Cape Town - Auditor general Kimi Makwetu has identified the fact that more and more state and provincial departments are contesting audit outcomes without substance, with some even threatening his office with legal action, as a concerning trend in 2015/16 audit processes.
Briefing Parliament’s Standing Committee on Public Accounts (Scopa), Makwetu noted that contestations and pushbacks on audit outcomes without substance are on the increase. “This makes for a very unpleasant exercise to conduct audit exercises,” he said, “as this is an accountability process, not legal”.
Makwetu said it is concerning that there has been little change in the audit outcomes at state and provincial departments. “There has been little improvement at an overall level of getting the basics right. Less than half of the auditees had good basic principles in place.”
In addition, there has been no improvement in audit opinions on financial statements, information provided has been generally unreliable and non-compliance with legislation and regulation remains high.

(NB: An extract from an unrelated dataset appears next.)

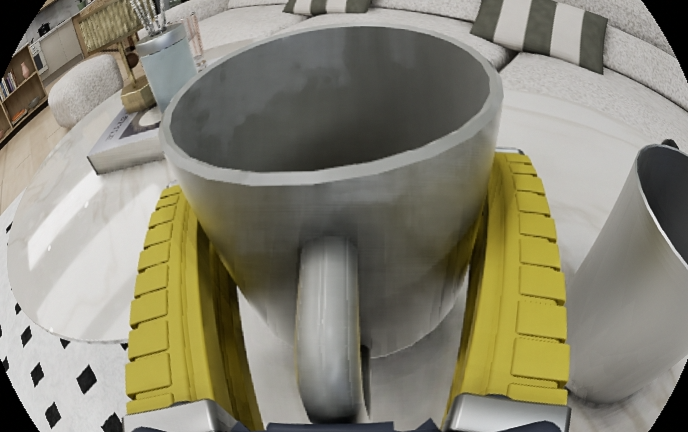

“There are also signs of financial distress at a number of state and provincial departments,” Makwetu said. “More auditees incurred deficits. Some departments are funding cash shortfalls from the next year’s budget, while a high number of departments have poor revenue management abilities and can’t pay creditors within the required 30 days.”

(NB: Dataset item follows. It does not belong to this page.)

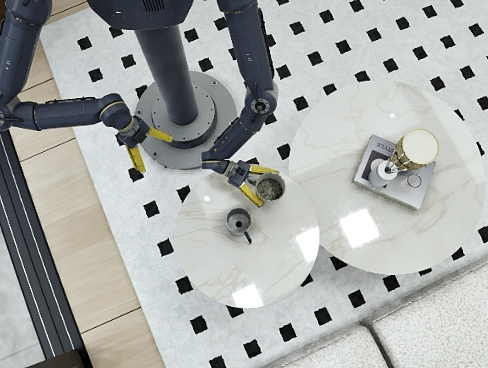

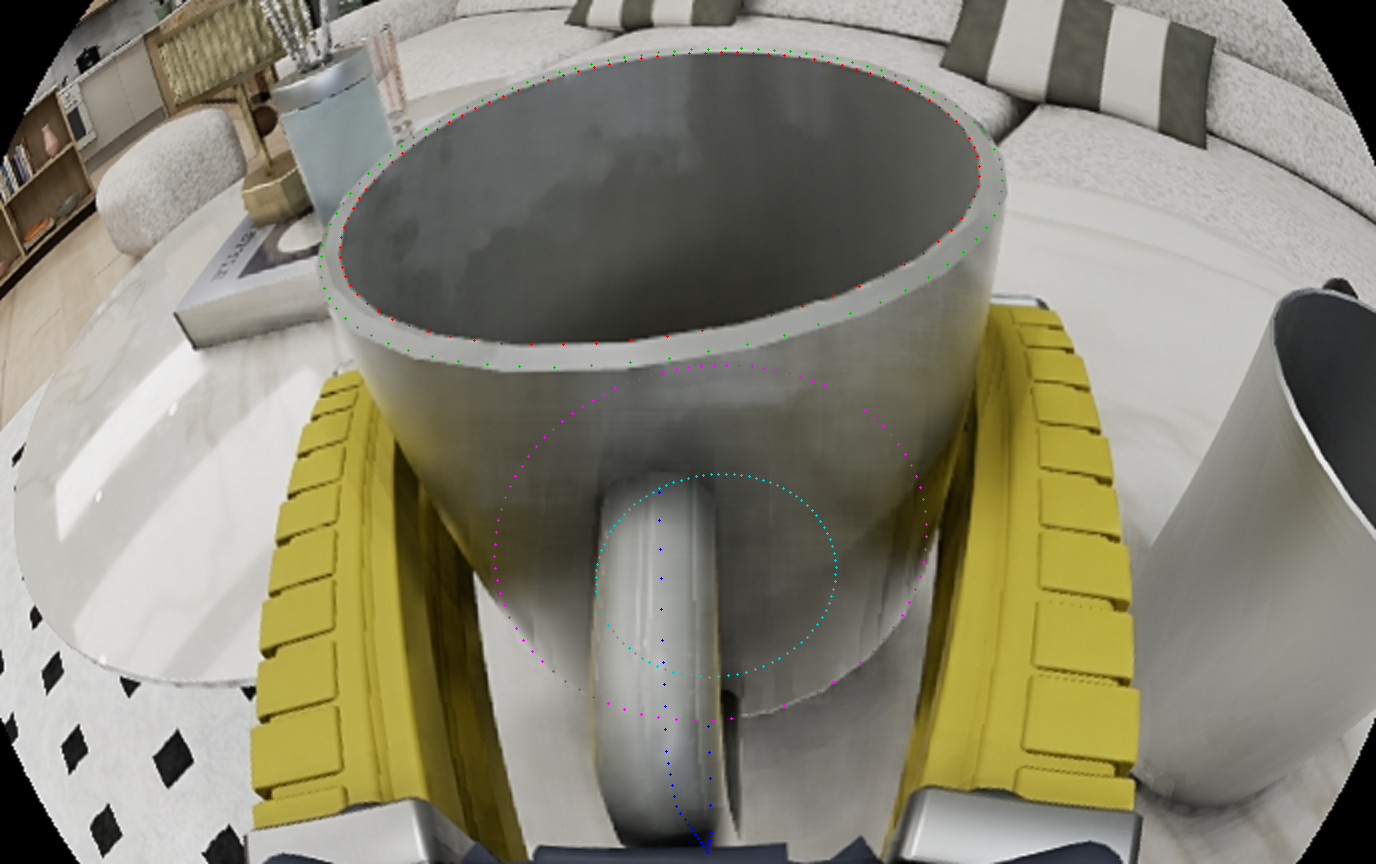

Turning to irregular expenditure, Makwetu said 92% of such spending occurred because departments did not comply with supply chain management legislation.

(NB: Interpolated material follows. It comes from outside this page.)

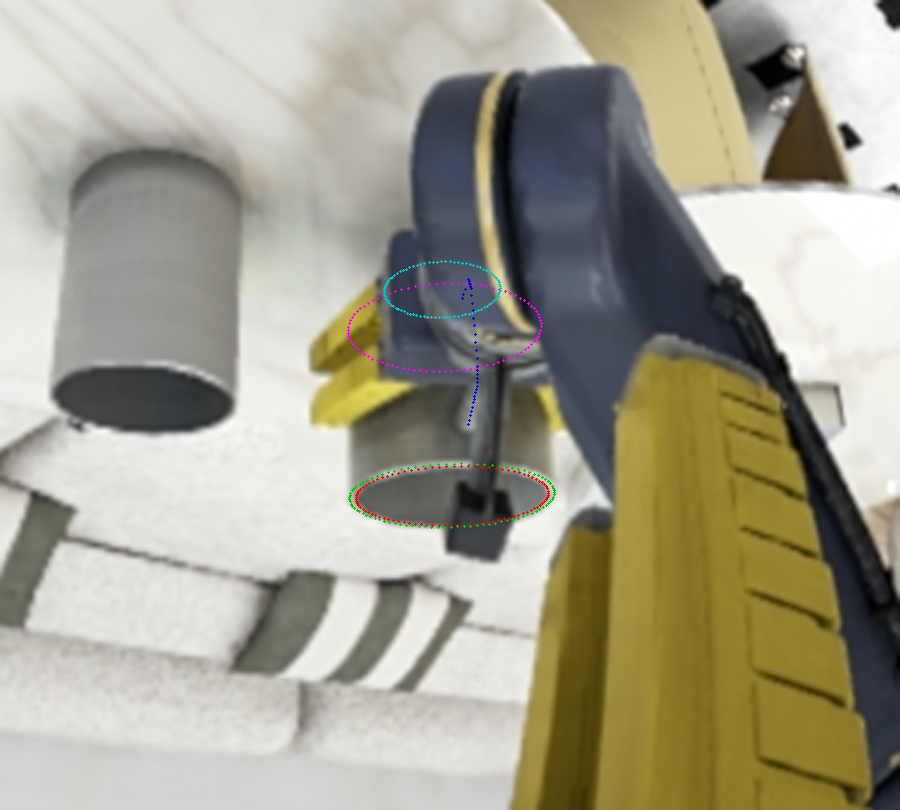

“Irregular expenditure, however, does not necessarily mean that money was wasted or that fraud was committed,” he pointed out. “It’s rather an indicator of non-compliance which requires investigation into whether it was an unintended error, negligence, or done with the intention to work against the necessary requirements.”
READ: Prasa wastes billions in irregular spending
In the 2015/16 financial year, the highest contributors of irregular expenditure were:
- Prasa: R13.9bn;
- KZN Health Department: R2.5bn;
- Gauteng Human Settlements Department: R2.3bn;
- Gauteng Roads and Transport Department: R2bn;
- Mpumalanga Health Department: R1.9bn; and
- National Department of Water and Sanitation: R1.7bn.